Using economic profit – the total profit after the cost of capital is subtracted – as the measure of competitive success, they plotted the average economic profit of each company over the period. This process identified three discrete groups of companies: a bottom quintile suffering substantial economic losses, a middle group comprising 60 per cent of the companies and a top 20 per cent that captured most of the economic value. It resulted in a “power curve” with tails that rose and fell at exponential rates and long flatlands in the middle.
Industry matters
In analyzing the data, the authors found that real upward mobility on the curve was relatively rare. Only eight per cent of companies in this sample were able to jump from the middle to the top tier over a 10-year period.
What differentiates successful companies from the pack in the middle? First, industry matters. Almost 50 per cent of a company’s position on the curve related to its industry. It is better to be an average company in a great industry than a great company in an average industry.
Beyond this, the authors also found a number of attributes and actions that increased the odds of upward mobility. Their analysis identified 10 performance levers that were fundamental to achieving corporate success. These were divided into three categories: endowments, trends and moves. Endowments are a company’s starting position and include its revenue size, debt levels and past investments in R&D. Trends include the direction its industry is headed and its exposure to growing markets.
It is a company’s moves, however – what it does with its endowment and how it responds to trends – that were found to make the real difference.
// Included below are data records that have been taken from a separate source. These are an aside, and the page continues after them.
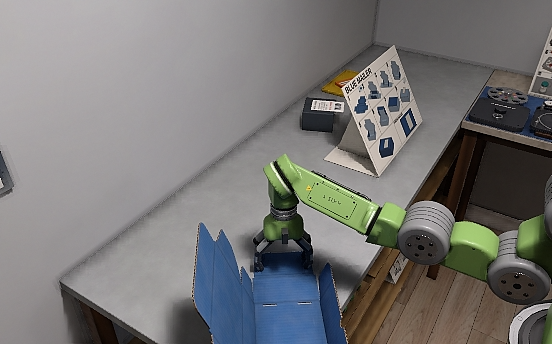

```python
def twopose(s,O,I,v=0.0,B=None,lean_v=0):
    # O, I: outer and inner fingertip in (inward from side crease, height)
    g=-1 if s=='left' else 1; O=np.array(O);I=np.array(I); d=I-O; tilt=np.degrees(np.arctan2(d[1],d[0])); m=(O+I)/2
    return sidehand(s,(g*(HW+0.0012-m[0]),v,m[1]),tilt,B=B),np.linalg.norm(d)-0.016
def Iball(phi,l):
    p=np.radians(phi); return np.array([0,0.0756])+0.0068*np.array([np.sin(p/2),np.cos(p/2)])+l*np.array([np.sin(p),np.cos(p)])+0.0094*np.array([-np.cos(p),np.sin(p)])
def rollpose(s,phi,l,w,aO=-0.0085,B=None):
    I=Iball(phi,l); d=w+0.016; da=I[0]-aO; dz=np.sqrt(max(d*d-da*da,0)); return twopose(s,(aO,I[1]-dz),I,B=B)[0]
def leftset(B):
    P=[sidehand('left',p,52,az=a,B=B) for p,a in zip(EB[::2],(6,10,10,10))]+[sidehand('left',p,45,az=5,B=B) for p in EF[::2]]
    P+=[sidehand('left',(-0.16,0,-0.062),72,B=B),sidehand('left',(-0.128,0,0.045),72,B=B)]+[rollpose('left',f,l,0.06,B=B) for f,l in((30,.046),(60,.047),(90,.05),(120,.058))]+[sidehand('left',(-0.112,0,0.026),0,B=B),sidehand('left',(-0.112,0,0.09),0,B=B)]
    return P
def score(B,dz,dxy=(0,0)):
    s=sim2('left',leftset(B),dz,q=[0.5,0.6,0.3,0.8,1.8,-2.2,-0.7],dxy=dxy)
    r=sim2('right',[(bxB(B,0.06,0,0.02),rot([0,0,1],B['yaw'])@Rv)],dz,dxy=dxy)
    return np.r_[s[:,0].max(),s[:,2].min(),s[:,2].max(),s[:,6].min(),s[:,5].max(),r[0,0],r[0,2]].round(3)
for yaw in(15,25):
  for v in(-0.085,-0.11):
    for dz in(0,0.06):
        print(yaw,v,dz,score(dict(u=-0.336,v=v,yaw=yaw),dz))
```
Indeed, big moves were the key to moving from the middle to the top tier.
Big moves were even found to cancel out the impact of a poor inheritance. The research found that five big moves, pursued consistently, were the key to outstanding corporate performance: programmatic mergers and acquisitions, the dynamic reallocation of resources, strong capital expenditures, a strong productivity program and investments in differentiation.
Big moves were also found to be most effective when combined. For companies in the middle, the more big moves, the greater the impact. Moves also needed to be big enough to make a difference. To really have an impact on your competitive position, they have to be substantially bigger than the moves other companies are making.
There is a lot to digest in this book. While understanding that strategy is not a purely scientific process, the book provides some interesting and data-driven insights into what it takes to achieve superior corporate performance. It also provides some useful guidance about how the results of this analysis can inform your strategy process and mitigate some of its social dynamics.
Micheál Kelly is dean of the Lazaridis School of Business and Economics at Wilfrid Laurier University in Waterloo and the former dean of the University of Ottawa’s Telfer School of Management.